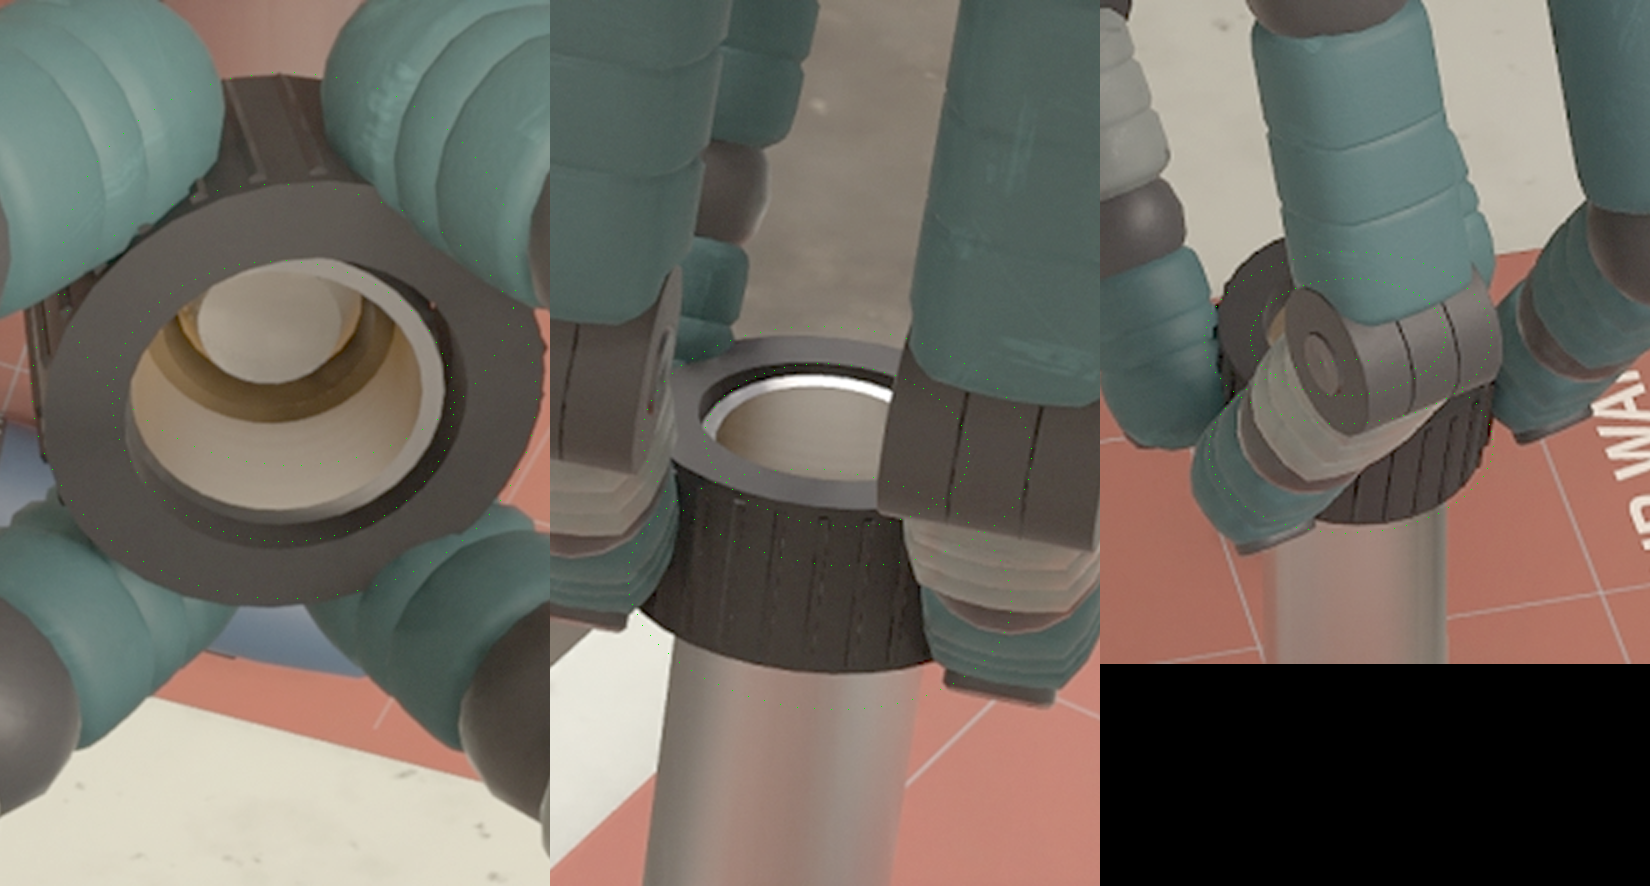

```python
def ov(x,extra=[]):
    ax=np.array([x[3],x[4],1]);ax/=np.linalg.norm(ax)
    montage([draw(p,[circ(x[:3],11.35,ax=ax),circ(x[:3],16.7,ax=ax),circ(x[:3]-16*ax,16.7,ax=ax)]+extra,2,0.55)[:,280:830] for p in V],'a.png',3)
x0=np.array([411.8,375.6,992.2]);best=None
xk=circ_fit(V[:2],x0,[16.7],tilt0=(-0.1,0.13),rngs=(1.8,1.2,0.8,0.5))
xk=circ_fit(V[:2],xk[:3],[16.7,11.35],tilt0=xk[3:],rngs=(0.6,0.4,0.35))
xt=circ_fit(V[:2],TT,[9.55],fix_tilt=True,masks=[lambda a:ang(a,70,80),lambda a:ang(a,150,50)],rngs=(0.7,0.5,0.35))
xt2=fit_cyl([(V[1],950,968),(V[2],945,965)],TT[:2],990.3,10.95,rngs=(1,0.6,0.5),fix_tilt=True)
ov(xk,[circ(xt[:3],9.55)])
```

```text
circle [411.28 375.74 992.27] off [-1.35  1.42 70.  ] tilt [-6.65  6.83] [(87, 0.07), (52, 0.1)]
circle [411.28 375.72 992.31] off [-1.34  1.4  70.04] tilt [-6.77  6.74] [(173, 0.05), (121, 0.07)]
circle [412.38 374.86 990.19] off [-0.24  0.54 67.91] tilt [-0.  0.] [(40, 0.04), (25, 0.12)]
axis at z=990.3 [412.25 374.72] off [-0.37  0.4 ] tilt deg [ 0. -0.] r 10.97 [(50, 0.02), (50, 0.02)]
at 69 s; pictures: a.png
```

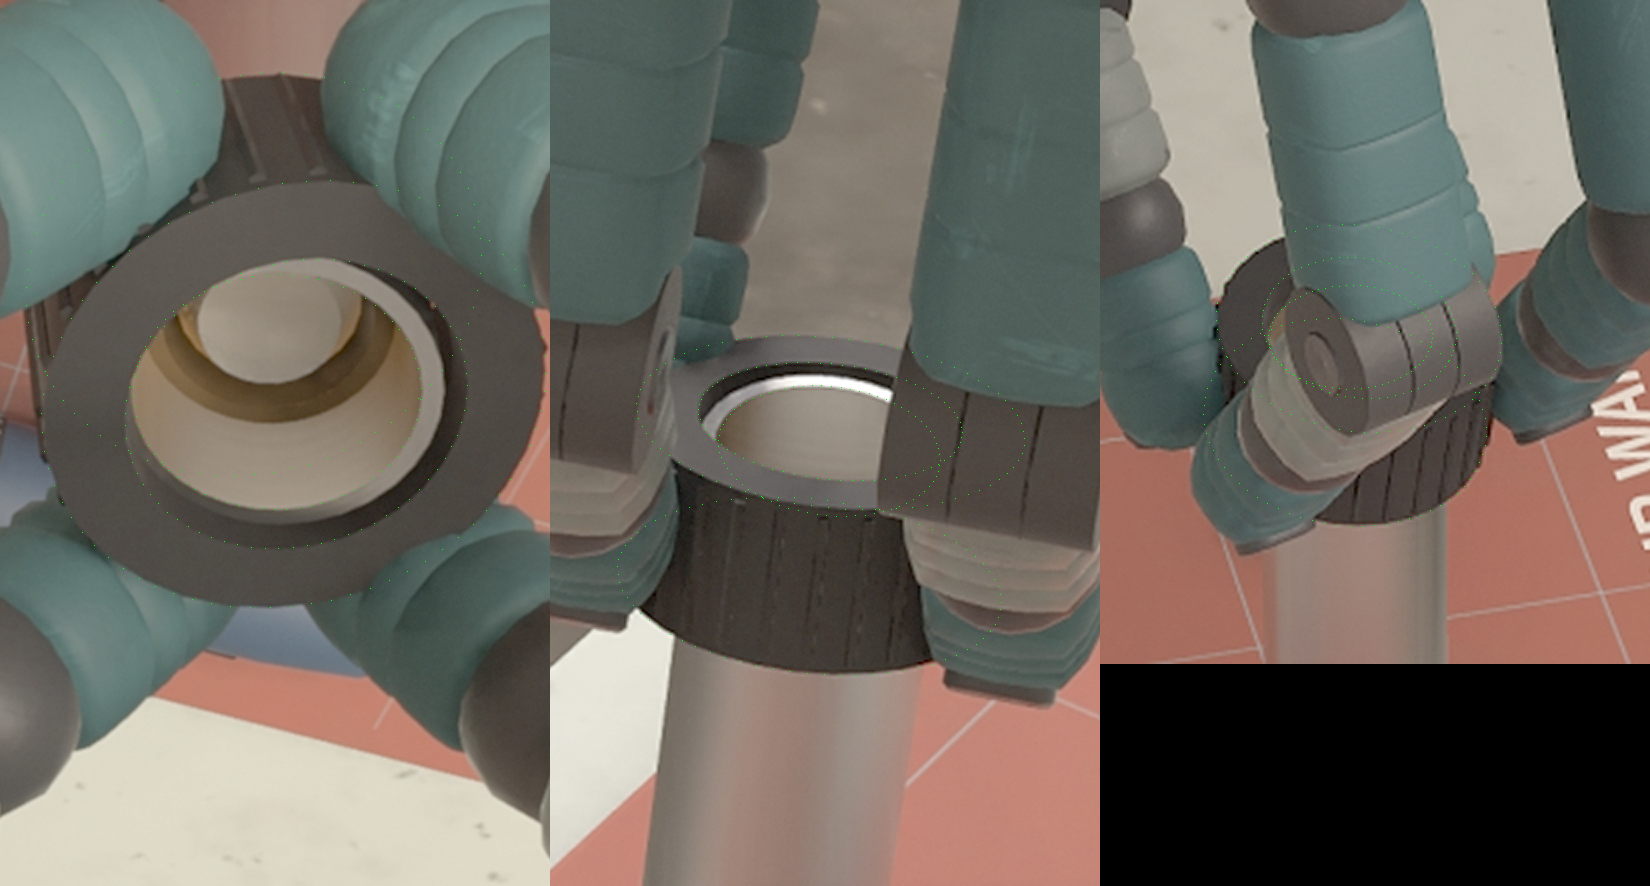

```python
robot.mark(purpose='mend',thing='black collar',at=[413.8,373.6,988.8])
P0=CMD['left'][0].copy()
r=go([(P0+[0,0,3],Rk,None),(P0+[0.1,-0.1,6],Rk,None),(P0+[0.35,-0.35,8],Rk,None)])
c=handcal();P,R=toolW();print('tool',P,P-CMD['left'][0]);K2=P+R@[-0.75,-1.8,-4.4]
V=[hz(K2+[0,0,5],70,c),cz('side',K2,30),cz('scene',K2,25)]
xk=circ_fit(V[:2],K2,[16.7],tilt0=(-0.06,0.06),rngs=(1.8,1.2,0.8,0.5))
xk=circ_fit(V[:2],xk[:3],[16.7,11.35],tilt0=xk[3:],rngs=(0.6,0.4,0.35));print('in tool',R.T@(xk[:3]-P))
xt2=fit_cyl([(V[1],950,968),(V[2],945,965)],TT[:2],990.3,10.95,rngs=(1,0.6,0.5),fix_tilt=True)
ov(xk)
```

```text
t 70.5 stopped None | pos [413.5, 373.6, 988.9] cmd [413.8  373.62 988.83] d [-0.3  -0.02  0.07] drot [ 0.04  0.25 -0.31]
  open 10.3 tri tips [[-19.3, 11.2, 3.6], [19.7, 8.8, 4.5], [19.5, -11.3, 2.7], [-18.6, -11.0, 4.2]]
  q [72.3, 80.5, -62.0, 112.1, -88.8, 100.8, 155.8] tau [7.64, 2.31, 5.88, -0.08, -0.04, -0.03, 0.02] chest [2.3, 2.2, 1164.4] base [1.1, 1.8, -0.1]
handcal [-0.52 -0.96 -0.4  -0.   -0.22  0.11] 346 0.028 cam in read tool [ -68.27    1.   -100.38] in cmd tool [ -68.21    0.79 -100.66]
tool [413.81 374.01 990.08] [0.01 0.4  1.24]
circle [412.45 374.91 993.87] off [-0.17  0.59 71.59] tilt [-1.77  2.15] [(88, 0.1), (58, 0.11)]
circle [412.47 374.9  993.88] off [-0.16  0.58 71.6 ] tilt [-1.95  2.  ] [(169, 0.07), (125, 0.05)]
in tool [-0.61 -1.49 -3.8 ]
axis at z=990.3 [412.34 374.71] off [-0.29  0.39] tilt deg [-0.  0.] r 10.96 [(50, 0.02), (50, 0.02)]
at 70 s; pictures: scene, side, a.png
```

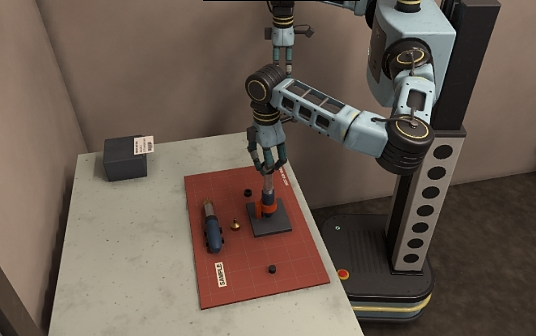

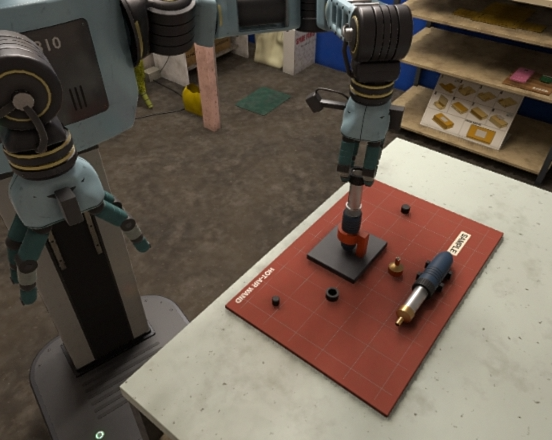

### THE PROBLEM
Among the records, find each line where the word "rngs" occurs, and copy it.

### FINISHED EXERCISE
xk=circ_fit(V[:2],x0,[16.7],tilt0=(-0.1,0.13),rngs=(1.8,1.2,0.8,0.5))
xk=circ_fit(V[:2],xk[:3],[16.7,11.35],tilt0=xk[3:],rngs=(0.6,0.4,0.35))
xt=circ_fit(V[:2],TT,[9.55],fix_tilt=True,masks=[lambda a:ang(a,70,80),lambda a:ang(a,150,50)],rngs=(0.7,0.5,0.35))
xt2=fit_cyl([(V[1],950,968),(V[2],945,965)],TT[:2],990.3,10.95,rngs=(1,0.6,0.5),fix_tilt=True)
xk=circ_fit(V[:2],K2,[16.7],tilt0=(-0.06,0.06),rngs=(1.8,1.2,0.8,0.5))
xk=circ_fit(V[:2],xk[:3],[16.7,11.35],tilt0=xk[3:],rngs=(0.6,0.4,0.35));print('in tool',R.T@(xk[:3]-P))
xt2=fit_cyl([(V[1],950,968),(V[2],945,965)],TT[:2],990.3,10.95,rngs=(1,0.6,0.5),fix_tilt=True)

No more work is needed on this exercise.